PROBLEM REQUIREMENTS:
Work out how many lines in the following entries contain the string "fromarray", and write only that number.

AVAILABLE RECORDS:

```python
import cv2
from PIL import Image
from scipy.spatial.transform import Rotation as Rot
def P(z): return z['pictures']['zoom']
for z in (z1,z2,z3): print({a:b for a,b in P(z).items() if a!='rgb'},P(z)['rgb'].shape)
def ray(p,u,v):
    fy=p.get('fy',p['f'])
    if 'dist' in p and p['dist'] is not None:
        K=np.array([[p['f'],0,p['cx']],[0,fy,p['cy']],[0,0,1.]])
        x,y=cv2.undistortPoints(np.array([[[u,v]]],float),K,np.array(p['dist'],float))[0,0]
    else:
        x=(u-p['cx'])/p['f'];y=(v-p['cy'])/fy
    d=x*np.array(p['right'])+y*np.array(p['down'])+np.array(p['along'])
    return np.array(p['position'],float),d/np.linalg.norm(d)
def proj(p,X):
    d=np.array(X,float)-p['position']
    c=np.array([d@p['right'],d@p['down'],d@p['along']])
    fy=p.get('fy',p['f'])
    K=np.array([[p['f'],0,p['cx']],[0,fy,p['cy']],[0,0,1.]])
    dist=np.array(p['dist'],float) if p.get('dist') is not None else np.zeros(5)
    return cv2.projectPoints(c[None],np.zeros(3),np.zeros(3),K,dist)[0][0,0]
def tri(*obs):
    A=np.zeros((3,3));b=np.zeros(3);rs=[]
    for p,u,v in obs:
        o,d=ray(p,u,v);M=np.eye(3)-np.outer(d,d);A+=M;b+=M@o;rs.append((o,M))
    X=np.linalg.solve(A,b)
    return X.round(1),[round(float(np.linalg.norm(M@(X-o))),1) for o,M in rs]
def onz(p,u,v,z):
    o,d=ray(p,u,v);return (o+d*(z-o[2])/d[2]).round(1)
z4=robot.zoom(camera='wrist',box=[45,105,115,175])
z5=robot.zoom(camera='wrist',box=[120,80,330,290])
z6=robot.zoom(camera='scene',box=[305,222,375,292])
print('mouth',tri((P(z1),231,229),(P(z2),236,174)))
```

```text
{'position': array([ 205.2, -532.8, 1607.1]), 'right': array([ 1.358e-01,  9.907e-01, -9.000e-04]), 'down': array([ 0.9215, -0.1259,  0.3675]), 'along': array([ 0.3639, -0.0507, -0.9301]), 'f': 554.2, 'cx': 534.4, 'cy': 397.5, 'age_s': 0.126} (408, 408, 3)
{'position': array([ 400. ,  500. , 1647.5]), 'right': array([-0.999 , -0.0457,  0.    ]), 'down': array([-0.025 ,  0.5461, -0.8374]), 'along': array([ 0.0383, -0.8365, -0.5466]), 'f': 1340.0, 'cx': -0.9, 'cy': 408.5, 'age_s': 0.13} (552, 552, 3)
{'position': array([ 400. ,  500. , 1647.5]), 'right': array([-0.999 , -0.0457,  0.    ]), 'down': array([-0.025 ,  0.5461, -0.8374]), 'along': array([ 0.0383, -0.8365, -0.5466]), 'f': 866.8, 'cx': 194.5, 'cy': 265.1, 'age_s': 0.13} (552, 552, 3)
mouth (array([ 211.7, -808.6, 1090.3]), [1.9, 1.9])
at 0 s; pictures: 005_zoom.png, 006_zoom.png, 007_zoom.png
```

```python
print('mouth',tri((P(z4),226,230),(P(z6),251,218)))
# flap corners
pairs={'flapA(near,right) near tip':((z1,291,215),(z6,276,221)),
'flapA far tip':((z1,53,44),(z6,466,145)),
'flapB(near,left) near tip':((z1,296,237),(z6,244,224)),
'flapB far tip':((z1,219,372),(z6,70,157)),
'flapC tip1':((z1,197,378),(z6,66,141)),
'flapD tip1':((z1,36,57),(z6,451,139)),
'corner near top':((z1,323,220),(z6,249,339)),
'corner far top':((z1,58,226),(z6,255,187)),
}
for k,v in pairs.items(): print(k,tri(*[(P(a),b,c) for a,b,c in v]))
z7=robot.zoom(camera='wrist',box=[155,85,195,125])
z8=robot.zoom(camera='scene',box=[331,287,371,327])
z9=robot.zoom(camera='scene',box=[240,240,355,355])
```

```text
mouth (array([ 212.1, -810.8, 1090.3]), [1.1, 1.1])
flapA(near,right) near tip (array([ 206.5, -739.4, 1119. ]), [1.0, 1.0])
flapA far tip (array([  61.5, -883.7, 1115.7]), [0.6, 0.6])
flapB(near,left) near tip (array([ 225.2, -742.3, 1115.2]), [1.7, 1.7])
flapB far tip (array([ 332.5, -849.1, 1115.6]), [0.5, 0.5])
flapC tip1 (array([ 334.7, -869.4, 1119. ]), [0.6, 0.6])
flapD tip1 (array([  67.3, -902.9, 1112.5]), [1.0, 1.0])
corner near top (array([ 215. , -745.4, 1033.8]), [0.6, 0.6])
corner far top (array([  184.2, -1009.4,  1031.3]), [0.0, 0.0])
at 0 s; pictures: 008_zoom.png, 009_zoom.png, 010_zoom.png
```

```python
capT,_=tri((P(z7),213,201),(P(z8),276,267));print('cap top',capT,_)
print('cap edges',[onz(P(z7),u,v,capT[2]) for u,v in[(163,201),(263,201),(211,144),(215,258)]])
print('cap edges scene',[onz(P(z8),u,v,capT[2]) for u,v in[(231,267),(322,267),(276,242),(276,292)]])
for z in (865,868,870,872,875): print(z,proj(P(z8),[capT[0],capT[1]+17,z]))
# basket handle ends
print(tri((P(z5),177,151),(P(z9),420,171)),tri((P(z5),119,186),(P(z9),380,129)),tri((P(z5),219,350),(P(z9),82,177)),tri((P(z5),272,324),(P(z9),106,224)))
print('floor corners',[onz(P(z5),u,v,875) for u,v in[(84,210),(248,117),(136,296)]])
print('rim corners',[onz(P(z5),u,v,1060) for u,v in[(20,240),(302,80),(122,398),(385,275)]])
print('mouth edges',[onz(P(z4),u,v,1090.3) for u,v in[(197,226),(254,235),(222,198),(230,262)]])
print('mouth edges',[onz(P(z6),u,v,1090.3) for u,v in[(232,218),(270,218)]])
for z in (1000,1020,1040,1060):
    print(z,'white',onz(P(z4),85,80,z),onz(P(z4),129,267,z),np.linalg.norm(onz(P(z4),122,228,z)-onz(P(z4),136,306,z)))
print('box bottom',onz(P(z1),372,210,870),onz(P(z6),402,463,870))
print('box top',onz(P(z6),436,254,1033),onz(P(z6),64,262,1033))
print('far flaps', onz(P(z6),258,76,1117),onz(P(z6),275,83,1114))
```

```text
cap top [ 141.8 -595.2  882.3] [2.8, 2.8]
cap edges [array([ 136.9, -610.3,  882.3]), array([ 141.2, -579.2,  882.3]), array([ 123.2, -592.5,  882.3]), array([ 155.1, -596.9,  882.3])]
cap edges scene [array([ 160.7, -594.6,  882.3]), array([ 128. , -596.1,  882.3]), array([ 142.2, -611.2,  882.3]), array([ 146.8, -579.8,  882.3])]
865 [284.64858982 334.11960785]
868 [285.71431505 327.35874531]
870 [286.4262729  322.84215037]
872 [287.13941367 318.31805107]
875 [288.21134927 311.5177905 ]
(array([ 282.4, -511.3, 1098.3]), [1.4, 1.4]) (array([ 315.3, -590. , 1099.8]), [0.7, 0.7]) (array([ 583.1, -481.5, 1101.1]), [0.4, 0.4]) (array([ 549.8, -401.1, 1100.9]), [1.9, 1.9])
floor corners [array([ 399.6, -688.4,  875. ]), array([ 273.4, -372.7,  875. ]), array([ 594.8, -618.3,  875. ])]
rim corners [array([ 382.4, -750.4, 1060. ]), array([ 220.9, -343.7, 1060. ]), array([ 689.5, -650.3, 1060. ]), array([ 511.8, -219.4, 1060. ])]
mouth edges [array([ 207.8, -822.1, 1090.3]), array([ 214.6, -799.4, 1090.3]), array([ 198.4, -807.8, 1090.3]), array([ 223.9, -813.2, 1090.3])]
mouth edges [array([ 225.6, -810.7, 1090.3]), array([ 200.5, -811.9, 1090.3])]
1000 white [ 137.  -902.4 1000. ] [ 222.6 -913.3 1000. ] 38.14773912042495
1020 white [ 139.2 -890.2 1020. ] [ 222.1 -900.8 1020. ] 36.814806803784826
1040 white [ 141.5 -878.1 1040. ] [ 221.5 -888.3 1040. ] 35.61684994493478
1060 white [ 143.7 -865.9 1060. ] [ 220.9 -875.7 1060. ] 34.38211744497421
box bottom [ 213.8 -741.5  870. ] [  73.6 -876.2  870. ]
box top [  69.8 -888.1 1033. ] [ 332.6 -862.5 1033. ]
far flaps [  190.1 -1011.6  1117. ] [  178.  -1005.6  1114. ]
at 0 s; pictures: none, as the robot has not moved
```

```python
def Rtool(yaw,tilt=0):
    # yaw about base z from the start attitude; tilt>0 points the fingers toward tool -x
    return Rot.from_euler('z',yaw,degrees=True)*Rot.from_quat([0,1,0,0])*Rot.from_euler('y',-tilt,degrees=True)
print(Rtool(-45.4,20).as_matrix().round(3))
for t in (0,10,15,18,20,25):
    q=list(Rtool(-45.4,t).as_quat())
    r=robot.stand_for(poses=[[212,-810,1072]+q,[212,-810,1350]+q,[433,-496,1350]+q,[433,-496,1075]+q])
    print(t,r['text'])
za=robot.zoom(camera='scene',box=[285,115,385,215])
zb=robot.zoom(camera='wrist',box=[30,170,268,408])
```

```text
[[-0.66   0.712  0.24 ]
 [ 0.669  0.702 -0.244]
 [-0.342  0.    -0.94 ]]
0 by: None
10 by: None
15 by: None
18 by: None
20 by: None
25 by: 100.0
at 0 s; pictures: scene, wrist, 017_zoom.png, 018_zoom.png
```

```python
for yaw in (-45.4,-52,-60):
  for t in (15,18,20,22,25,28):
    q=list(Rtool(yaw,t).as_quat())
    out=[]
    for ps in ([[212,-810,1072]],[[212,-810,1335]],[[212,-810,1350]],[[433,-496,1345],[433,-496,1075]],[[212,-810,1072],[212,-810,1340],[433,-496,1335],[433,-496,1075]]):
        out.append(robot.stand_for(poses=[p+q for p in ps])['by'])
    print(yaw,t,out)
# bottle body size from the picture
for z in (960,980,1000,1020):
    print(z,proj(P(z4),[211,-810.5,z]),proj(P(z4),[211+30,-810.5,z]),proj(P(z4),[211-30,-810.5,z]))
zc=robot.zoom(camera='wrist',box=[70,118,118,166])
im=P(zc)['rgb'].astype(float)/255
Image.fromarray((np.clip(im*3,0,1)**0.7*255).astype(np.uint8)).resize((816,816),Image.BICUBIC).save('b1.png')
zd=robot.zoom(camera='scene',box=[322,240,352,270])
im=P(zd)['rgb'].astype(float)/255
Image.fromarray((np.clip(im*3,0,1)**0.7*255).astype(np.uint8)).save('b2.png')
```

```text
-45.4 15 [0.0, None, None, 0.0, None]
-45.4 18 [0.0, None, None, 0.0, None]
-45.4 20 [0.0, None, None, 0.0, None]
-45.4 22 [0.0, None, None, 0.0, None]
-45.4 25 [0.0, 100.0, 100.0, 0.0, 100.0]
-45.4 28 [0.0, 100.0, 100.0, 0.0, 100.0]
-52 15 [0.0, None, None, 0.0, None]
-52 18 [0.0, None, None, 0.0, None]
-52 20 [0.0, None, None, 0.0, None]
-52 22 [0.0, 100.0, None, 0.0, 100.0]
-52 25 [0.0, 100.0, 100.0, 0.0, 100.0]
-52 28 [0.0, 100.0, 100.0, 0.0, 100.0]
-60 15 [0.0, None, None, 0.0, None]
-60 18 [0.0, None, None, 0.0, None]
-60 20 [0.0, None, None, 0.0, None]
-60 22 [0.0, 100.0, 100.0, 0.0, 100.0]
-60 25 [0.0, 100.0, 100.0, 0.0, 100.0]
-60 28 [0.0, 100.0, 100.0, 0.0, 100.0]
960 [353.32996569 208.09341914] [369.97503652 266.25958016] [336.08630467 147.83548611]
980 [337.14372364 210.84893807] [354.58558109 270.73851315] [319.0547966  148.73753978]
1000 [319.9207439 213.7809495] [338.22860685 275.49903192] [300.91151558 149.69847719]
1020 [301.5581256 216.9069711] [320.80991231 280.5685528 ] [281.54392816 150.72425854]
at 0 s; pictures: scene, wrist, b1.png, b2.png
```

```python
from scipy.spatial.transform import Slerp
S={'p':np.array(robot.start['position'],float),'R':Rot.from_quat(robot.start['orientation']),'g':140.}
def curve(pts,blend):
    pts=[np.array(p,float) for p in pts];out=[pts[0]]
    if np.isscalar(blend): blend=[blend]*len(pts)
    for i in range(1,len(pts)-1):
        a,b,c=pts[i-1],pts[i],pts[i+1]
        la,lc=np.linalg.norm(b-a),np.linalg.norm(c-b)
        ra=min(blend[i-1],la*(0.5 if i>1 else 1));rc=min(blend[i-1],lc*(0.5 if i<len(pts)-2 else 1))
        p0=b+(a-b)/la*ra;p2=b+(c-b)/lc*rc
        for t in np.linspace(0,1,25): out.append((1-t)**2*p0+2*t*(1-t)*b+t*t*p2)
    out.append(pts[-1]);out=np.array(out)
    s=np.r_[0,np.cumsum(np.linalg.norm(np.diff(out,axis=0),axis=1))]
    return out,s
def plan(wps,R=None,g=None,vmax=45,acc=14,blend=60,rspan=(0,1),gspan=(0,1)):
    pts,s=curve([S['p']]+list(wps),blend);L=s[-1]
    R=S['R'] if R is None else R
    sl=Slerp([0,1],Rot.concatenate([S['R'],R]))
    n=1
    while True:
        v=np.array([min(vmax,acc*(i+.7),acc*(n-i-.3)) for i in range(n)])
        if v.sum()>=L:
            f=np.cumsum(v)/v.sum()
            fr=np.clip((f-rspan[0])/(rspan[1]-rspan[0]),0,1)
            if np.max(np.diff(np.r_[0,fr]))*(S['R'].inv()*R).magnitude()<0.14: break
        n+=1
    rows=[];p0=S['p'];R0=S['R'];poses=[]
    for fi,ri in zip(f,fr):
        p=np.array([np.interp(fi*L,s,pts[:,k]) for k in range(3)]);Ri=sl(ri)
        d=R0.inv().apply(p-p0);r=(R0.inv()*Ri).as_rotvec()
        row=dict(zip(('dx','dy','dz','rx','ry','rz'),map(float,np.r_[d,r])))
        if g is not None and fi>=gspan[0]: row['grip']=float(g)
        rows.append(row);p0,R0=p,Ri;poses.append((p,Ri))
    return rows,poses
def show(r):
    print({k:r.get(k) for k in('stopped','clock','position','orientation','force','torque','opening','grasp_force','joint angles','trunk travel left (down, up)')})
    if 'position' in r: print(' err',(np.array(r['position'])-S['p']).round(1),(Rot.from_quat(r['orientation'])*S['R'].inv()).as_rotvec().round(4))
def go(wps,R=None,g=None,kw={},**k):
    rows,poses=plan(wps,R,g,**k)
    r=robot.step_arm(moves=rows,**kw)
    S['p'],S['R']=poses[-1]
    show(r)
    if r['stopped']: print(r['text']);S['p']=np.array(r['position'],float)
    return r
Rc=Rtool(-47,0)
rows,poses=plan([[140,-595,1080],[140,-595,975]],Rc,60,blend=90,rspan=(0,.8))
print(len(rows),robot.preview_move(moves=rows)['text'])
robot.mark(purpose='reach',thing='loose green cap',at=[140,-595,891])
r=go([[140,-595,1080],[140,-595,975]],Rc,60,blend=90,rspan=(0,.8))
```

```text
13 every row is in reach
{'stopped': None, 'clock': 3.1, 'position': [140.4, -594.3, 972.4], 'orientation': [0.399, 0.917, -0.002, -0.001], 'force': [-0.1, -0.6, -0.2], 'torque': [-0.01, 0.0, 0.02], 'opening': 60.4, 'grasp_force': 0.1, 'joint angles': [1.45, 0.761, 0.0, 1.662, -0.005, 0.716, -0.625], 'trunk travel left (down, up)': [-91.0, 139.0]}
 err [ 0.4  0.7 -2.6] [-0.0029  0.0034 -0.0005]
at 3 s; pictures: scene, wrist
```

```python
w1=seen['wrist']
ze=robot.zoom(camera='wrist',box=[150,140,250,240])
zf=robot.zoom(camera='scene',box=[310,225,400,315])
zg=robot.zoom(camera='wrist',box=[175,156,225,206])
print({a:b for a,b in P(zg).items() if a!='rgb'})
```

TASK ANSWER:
2